Businesses have been using deep learning, neural networks, and other forms of artificial intelligence (AI) for several years to track and predict consumer behavior—so-called “big data.” The government also uses AI to identify trends in data and draw inferences from that data. For instance, Terrorist A and Terrorist B both have a close connection to Person C. Artificial intelligence techniques help the FBI or other government agency see that connection and predict whether Person C is a likely terrorist.

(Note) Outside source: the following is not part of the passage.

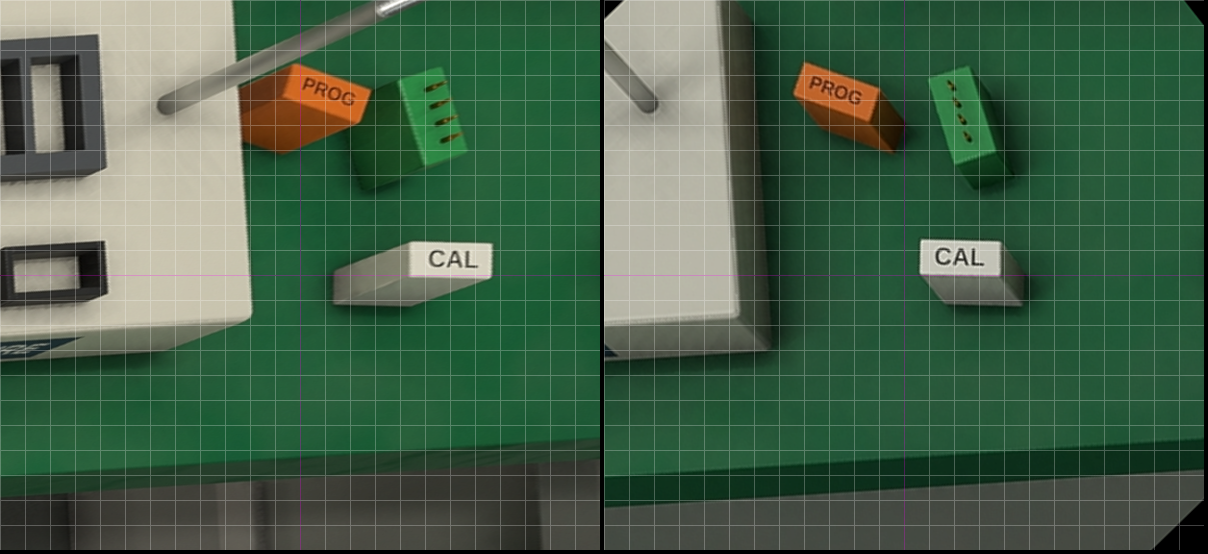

A relatively new use of these techniques is in the field of tax collection. The IRS has a $99 million contract with the private company Palantir to use its Gotham platform to help identify tax evaders.
How does the system work? Palantir says that the Gotham system takes data from many sources—presumably both from within the IRS and from outside it. It then maps that data to identify relationships. The source data flows into Gotham on an ongoing basis so that virtual alarm bells go off when a trigger is reached. According to Palantir, “In Gotham’s integrated Applications and Modules, users can search all data sources at once, explore divergent hypotheses, surface unknown connections and patterns, and share insights with their colleagues.”
Experts have speculated that the Gotham system uses vast amounts of data from many sources: IRS tax data, bank and credit card records, passport applications and air travel tracking, even social media posts. To speculate, let’s suppose that you file a tax return claiming that your total income was minimal. Yet, you recently posted on Facebook about your new luxury car, and your passport has a stamp from your recent ski trip to Switzerland. Hmm, it doesn’t take an AI genius to suspect that something may be amiss. Using Gotham, the IRS can now track that data and draw those inferences in real time.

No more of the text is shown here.